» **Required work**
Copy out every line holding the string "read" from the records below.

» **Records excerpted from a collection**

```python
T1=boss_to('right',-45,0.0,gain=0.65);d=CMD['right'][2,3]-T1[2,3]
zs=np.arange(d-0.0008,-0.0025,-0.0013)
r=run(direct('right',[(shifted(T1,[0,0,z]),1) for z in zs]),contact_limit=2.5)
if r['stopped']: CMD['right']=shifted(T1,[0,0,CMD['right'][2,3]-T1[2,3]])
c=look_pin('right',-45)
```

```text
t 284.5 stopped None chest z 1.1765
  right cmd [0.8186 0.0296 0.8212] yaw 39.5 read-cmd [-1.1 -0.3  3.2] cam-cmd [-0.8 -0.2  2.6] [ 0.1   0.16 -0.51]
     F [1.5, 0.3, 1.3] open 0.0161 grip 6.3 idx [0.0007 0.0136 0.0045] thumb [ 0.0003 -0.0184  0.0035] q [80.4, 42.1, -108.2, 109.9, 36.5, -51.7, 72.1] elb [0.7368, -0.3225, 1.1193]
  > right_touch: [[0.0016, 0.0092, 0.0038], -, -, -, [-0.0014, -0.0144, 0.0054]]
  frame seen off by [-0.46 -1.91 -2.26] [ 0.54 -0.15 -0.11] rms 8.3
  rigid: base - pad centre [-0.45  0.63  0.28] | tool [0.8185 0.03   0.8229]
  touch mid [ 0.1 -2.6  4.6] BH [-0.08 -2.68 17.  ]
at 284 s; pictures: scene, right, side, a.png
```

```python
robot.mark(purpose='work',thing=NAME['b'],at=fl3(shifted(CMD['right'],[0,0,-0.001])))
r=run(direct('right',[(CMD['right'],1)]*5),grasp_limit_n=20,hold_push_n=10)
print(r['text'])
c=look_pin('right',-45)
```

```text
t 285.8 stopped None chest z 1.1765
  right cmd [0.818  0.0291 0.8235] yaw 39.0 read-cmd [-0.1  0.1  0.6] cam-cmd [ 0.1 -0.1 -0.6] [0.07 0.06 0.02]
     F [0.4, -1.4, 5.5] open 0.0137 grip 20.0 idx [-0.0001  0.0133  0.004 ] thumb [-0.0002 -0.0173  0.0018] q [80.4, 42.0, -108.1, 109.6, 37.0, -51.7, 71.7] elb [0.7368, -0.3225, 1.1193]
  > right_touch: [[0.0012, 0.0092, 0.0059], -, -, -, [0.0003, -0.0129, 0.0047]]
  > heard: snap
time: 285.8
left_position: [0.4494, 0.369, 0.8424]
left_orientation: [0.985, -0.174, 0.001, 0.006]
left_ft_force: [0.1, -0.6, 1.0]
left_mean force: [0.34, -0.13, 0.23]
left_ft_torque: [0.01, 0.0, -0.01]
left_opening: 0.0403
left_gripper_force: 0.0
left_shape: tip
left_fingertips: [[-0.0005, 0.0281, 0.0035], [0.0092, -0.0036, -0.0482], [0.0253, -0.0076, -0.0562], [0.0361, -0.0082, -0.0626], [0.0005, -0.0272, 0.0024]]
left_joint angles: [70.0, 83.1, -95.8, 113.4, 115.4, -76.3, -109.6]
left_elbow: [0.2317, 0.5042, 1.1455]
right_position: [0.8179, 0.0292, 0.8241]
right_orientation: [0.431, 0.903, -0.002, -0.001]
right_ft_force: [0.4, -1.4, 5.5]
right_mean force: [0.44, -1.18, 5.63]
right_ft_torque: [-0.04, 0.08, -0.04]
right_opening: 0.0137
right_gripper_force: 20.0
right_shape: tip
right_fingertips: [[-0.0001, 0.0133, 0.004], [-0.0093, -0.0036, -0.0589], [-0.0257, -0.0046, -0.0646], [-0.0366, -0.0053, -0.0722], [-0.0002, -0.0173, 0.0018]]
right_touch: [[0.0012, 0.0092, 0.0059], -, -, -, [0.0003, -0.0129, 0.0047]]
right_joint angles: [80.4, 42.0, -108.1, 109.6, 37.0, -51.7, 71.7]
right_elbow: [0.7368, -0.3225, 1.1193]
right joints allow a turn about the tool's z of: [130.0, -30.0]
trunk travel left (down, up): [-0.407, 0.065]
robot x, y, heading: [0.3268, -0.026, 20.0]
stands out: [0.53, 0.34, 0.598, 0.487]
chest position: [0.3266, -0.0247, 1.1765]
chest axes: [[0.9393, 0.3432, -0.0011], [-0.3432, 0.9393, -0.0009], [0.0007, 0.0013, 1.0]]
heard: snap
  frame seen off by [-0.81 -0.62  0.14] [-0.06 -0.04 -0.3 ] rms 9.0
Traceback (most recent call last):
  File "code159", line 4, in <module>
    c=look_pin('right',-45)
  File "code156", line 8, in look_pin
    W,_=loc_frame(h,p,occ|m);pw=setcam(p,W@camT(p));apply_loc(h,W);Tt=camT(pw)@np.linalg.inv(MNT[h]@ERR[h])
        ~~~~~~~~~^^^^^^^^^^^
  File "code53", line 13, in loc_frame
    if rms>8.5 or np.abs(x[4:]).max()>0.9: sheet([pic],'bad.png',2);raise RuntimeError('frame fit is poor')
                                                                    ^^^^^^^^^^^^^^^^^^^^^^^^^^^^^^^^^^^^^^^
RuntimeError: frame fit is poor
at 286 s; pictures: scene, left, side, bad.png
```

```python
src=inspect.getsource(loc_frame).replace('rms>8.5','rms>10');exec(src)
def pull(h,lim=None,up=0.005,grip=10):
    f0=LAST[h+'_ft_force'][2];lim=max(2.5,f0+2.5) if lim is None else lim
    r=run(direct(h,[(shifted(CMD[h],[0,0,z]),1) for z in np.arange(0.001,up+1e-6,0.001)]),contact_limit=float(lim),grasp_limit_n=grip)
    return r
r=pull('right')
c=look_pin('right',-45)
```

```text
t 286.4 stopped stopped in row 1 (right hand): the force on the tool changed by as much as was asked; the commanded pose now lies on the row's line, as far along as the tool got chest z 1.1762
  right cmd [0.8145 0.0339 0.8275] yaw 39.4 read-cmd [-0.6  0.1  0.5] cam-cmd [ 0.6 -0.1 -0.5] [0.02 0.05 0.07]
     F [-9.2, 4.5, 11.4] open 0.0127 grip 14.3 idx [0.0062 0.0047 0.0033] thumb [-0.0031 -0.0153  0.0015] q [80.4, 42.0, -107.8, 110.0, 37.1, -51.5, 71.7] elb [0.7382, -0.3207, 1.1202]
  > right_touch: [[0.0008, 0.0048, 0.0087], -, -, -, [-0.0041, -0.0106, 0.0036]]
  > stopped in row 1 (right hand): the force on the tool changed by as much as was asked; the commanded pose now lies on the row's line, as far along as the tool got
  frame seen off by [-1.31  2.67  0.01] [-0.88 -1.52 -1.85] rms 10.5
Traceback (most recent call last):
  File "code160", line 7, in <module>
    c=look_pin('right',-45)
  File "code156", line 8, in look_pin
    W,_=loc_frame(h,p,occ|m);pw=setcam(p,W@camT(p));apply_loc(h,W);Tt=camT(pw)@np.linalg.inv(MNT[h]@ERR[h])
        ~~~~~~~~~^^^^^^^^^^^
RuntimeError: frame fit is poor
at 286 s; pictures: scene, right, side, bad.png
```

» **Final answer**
  right cmd [0.8186 0.0296 0.8212] yaw 39.5 read-cmd [-1.1 -0.3  3.2] cam-cmd [-0.8 -0.2  2.6] [ 0.1   0.16 -0.51]
  right cmd [0.818  0.0291 0.8235] yaw 39.0 read-cmd [-0.1  0.1  0.6] cam-cmd [ 0.1 -0.1 -0.6] [0.07 0.06 0.02]
  right cmd [0.8145 0.0339 0.8275] yaw 39.4 read-cmd [-0.6  0.1  0.5] cam-cmd [ 0.6 -0.1 -0.5] [0.02 0.05 0.07]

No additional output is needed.